Even with his early speeches about this being a safe space and no one else being privy to these conversations, not even my parents, and this whole process being free of judgment, I had the sense of being on the precipice of unwittingly implicating myself in some terrible thing. With his methodical questioning, his expressionless reactions, and his irregular and distracting habit of jotting something down on his pad while I spoke, I had free-floating guilt, as if all I had ever done wrong was soon to be revealed (yes, I cheated off Lisa Barney’s social studies exam when I fell asleep the night before without getting to the Geneva Proto
col; yes, I was the one who made both of Oliver’s paws bleed after trimming his toenails too closely). A single poster hung in the office, behind Chuck’s desk. It was a reproduction of a Hockney-like painting, a front door of a house opening onto a sudden, serene ocean instead of a front lawn. I’m sure it was meant to be soothing—an ocean of opportunities awaits you just outside your front door—but it struck me more as a warning: take one wrong step and you’re sunk.

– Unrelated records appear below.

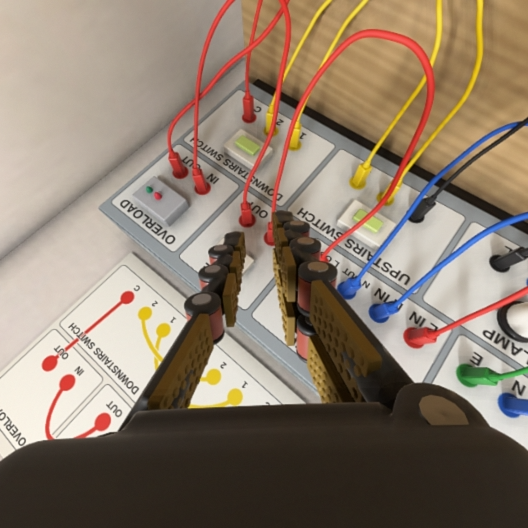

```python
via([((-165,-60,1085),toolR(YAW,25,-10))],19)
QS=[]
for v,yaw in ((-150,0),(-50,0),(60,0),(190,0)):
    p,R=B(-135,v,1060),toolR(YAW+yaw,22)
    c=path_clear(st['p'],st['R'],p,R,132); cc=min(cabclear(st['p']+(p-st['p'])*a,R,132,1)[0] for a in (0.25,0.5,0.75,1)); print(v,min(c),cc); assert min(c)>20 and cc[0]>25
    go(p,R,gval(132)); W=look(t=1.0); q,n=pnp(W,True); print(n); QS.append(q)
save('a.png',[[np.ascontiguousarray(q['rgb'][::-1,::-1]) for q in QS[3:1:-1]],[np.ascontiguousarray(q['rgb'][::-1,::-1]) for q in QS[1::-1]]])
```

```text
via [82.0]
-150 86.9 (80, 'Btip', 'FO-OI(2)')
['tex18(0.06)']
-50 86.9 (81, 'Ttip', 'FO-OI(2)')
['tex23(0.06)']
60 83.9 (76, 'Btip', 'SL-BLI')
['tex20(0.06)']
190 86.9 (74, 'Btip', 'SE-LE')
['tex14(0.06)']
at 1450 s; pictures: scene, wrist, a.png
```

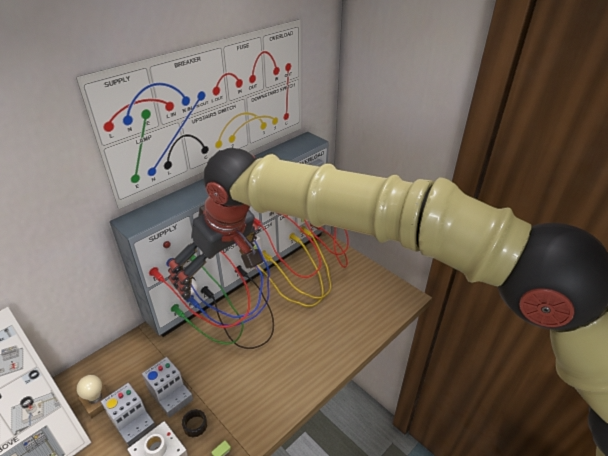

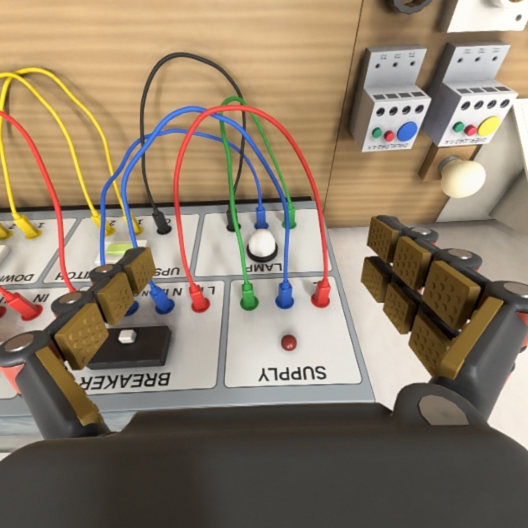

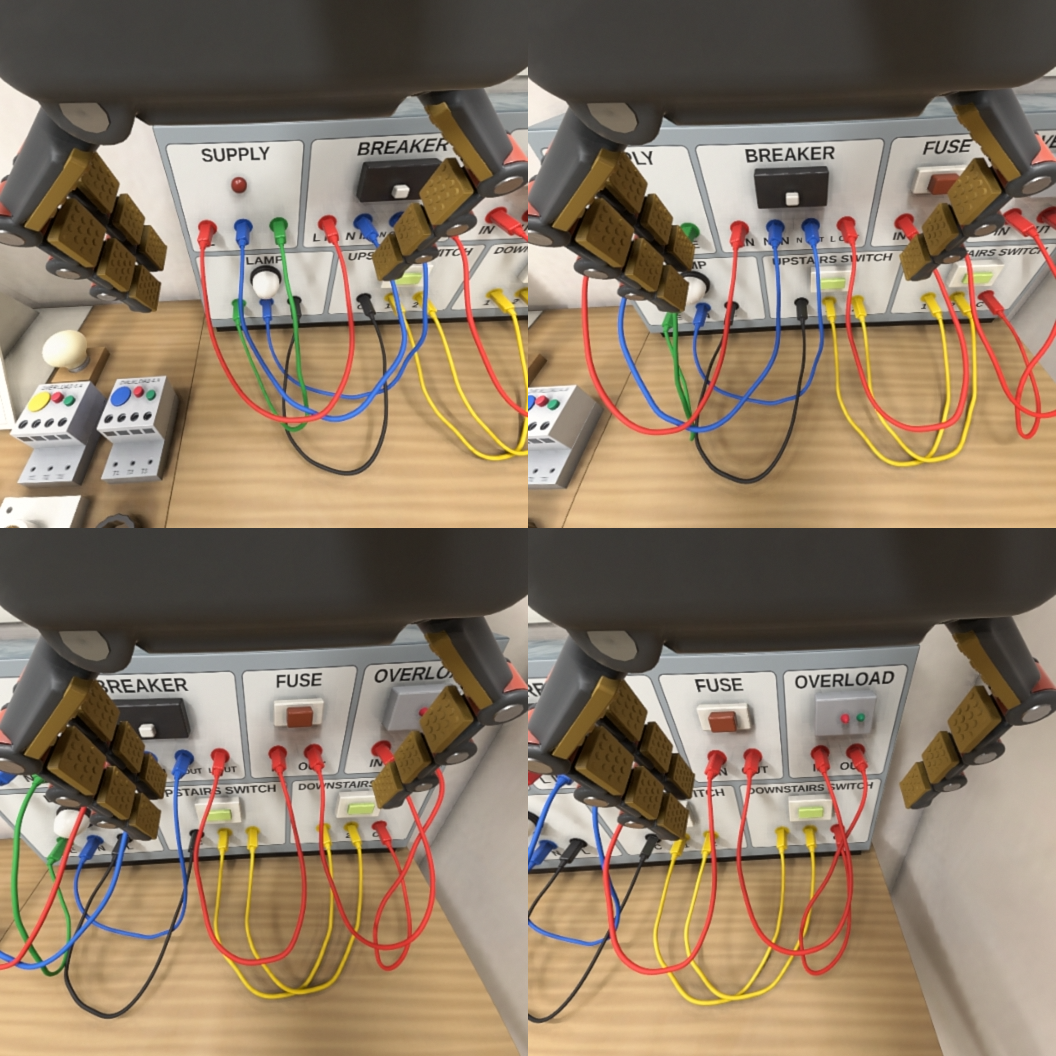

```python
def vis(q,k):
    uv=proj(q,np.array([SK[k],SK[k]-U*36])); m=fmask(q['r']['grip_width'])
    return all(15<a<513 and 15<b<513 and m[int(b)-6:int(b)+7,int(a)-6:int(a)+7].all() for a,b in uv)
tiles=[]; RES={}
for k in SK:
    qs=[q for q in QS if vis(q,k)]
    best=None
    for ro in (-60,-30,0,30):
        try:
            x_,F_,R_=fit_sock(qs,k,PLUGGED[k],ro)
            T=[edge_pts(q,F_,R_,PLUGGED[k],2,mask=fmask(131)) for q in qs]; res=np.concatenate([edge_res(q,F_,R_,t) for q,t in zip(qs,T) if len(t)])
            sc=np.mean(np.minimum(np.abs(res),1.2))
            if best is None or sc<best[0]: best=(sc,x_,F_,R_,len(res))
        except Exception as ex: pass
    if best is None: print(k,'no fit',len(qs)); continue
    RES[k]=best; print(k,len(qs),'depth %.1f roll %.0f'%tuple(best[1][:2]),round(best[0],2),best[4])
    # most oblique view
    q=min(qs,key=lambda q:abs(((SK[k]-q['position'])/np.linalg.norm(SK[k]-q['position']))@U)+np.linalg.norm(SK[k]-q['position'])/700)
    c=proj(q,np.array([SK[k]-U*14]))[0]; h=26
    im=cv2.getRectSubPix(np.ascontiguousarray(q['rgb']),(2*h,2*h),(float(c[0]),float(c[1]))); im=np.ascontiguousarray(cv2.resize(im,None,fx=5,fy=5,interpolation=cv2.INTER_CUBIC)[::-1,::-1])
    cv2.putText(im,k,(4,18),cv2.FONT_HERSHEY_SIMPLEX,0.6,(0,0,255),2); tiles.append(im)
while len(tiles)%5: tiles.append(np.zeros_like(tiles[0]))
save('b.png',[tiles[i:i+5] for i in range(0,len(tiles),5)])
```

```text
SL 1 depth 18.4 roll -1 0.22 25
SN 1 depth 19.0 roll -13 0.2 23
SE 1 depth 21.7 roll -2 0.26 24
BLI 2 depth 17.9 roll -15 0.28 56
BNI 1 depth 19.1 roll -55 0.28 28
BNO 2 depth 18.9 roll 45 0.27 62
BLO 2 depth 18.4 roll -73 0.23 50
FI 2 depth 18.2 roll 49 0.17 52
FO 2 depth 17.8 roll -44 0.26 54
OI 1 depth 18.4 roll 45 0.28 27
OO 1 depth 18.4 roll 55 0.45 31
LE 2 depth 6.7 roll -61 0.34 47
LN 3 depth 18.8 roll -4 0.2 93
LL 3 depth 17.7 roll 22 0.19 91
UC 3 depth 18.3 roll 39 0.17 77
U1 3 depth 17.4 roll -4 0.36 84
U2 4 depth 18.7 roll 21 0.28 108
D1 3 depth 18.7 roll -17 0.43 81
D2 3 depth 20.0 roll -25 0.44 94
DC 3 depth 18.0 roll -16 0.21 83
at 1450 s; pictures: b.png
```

“I don’t sleep enough to dream,” I said. I could remember part of one from the night before where I was getting married in a glittery purple dress and I had to clutch the dress to my chest because it was strapless and the elastic was old, so the whole thing felt like it was going to slip off.
“Dreams can be just minutes long. Do you remember even part of one?”
“Sorry,” I said.
Chuck sat quietly looking at me. He was particularly skilled at this. Sometimes I looked away. Sometimes I catalogued his face: the brown soul patch, the unusually full lips that made him look slightly feminine and pouty. Sometimes I thought things like Does he have a girlfriend? or How often does he have sex?
“Okay,” he finally said. “How’s school?”
“Fine.”
“Are you still getting a lot of new attention?”
The question embarrassed me, making me wish I’d never revealed the fact to begin with, as I had grown quickly to act as if it were unremarkable. I shrugged and briefly considered telling him about Tip at lunch, but I wasn’t sure what I’d say about it.
“We can just sit here,” Chuck said. He said that a lot. “I’m not here to do the work for you.”
“What work?”
“What work do you think we have to do?” He nudged his glasses up his nose.
It was disconcerting, really, the way he had of looking at my face. It made me want to blow my nose or check for sleep in the corners of my eyes.